In Abdullah’s ideal world, he would migrate to the United States. In India, he said, “there are no facilities. Even if you work for 24 hours a day, you can’t earn enough to take care of your children—everything is so expensive.” Also, he said, “Indians don’t like my food, because they eat such spicy food. I can make at least 80 types of Arabic food, but unfortunately, I have to limit myself to four, five types of dishes. It’s very frustrating.” He told me he has applied for a US visa, but has not heard back.
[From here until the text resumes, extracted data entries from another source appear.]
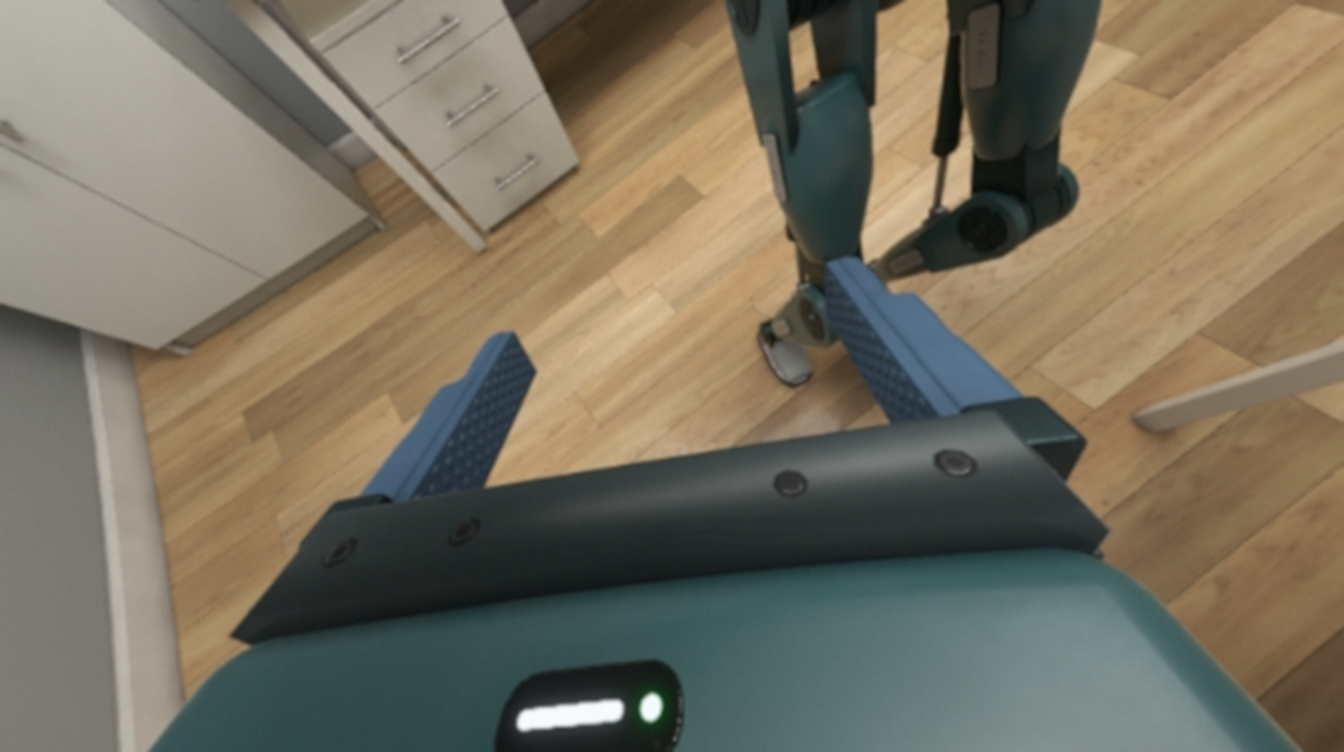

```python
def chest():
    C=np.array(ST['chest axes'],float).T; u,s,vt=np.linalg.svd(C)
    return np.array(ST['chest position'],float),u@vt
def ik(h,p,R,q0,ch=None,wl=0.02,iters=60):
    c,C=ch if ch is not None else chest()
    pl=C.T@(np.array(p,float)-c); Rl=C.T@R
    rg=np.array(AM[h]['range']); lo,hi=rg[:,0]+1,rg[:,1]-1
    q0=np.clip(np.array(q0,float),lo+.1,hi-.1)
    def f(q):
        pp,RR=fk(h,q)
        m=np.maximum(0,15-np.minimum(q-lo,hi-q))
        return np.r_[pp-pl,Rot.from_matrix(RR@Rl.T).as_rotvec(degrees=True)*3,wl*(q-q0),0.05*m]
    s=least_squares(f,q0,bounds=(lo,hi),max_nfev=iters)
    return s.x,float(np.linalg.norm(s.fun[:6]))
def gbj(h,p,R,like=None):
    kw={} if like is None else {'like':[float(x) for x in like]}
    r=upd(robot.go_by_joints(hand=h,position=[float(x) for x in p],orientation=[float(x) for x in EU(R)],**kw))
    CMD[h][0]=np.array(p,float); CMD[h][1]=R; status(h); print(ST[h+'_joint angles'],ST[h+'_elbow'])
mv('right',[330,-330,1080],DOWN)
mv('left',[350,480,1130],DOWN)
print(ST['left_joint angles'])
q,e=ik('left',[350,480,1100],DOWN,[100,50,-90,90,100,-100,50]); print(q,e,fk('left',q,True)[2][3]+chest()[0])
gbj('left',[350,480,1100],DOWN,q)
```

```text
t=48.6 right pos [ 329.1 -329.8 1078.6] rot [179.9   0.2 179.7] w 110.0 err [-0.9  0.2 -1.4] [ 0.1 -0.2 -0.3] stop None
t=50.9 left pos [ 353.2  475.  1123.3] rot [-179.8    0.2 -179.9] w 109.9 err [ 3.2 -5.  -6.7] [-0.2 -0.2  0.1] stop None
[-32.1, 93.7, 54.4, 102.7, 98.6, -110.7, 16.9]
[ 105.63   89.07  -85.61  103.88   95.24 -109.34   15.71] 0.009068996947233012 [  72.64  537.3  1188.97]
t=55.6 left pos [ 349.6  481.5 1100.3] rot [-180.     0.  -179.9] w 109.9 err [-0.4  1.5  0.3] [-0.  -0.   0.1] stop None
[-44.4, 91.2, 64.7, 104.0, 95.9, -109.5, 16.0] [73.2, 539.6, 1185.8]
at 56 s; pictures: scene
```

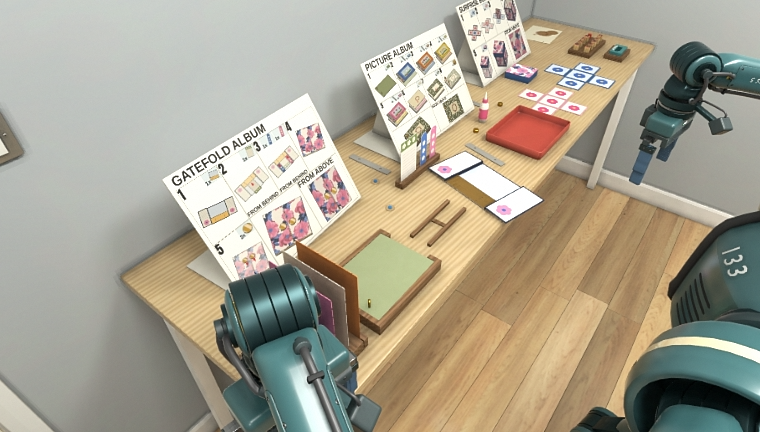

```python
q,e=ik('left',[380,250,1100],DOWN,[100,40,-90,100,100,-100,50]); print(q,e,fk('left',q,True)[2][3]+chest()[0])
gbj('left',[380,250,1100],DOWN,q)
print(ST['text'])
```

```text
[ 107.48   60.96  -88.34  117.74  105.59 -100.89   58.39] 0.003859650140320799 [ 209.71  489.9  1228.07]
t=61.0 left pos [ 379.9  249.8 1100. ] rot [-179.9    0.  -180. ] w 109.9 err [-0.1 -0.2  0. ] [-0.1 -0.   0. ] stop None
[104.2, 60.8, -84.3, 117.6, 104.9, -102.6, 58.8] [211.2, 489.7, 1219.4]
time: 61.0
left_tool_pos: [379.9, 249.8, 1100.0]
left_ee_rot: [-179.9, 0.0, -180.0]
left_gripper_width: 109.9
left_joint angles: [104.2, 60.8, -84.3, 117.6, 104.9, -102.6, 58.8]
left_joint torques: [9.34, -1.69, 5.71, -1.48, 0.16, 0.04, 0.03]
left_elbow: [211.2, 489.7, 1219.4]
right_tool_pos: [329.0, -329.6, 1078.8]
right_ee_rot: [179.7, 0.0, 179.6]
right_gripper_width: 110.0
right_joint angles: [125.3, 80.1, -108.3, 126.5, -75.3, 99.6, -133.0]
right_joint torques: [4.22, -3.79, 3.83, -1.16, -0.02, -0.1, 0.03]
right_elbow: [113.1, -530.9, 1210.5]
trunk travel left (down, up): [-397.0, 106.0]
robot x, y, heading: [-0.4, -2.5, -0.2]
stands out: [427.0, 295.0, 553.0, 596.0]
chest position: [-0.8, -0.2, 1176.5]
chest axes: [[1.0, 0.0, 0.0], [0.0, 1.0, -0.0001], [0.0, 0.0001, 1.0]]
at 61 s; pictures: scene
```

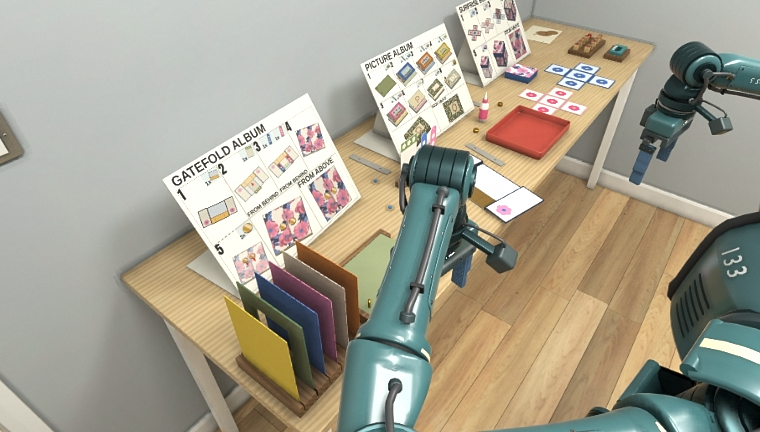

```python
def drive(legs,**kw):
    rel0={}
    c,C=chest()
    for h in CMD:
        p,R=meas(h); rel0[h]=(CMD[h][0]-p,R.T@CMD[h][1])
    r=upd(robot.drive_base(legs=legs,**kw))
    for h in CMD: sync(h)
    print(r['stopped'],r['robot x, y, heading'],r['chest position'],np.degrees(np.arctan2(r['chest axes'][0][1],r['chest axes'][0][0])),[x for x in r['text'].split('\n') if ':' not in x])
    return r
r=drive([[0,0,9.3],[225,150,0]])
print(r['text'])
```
When I first met Abdullah, it was rush hour at Asharq al-Awsat. Each day, the Palestinian embassy places an order with the restaurant for mansaf—an elaborate dish of lamb cooked on top of a layer of flatbread and rice in a yoghurt-based sauce, decorated with pine nuts and almonds. His enthusiasm was palpable as he spun around the kitchen, grilling meat, assigning tasks to employees, bringing various dishes to boil.
But, shortly after that, during a smoke break outside the restaurant, he confessed, “Honestly, here, I am just going about my days, not even living. I am barely existing, with no end in sight.”